McAwesome isn't a last name, it's an unconventional conventional way of living. The McAwesome's break down how you can can incorporate the fundamentals of McAwesome into your own life.
UPDATE: IF THIS GETS REPOSTED ENOUGH, WE WILL RELEASE OUR EXCLUSIVE ROBOT FOOTAGE TONIGHT.
While still in the throes of PoHoMoHO, I woke up to find a link on my Facebook wall that says, "Someone stole your idea..."
This is very serious as I have awesome ideas. Like Mornin' Booze - a place that is both cheap, classy and convenient to drink booze in the morning.
DO NOT STEAL MY MORNIN' BOOZE!
The idea in question was that of getting married by a robot. See, when the McAwesome's married, we got married by a robot. Mr. McAwesome spent three months scripting and designing a robot that I found at a thrift shop.
Before
AFTER
Our robot spoke, moved, interacted and - AND - played The Final Countdown. We recorded the voice ourselves and tweaked it. There were Easter eggs of Luke Skywalker and R2D2. In short...
So when I got the, "Somebody stole your idea", my first thought was, "Yes, they did it in Japan a year ago.
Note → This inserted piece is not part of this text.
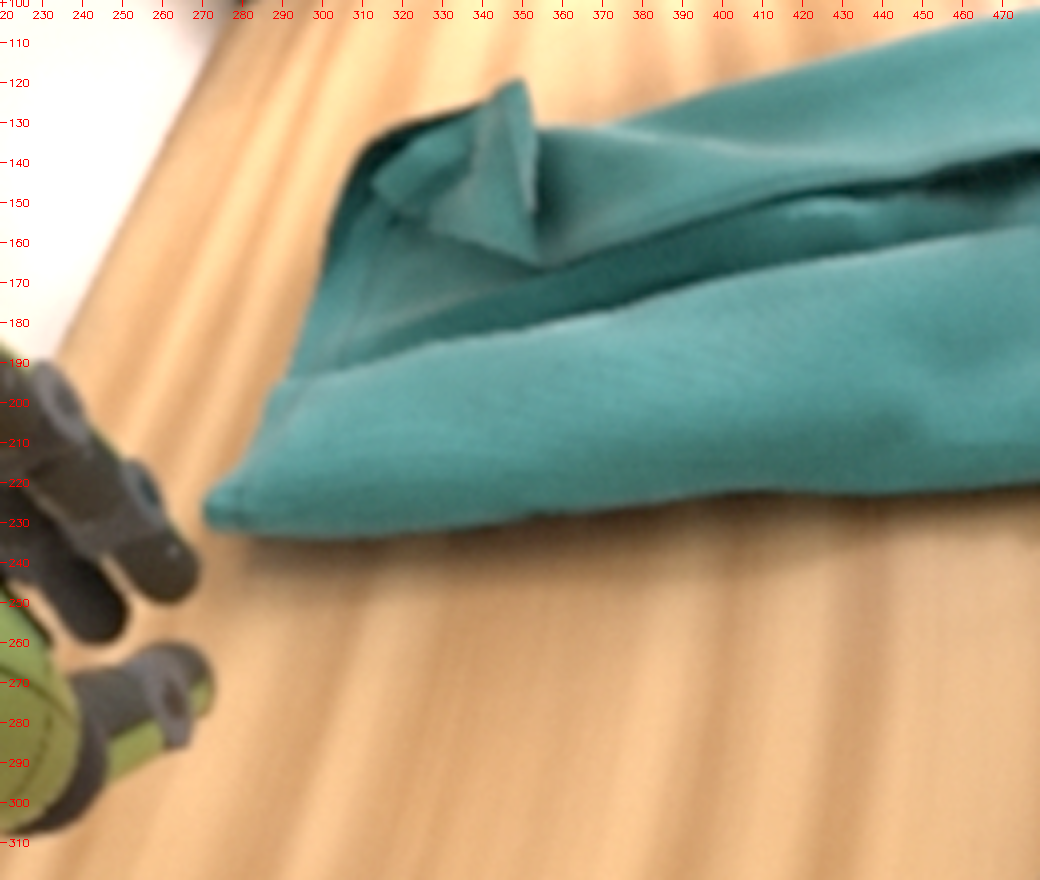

It was kick ass. We were the first in America."
Then I saw the link...
That? THAT is not married by a robot. THAT is married by a screen. With a MAC voice.
We here at Team McAwesome (as soon as Mr. McAwesome wakes up) are LIVID. LIVID!
Please spread the word that this is unacceptable. When you get married by a robot, you best be SURE that you are married by a ROBOT.
That's the Married by a Robot guarantee - you will be married by a ROBOT.
McAwesome - A name you can trust to be married by a robot!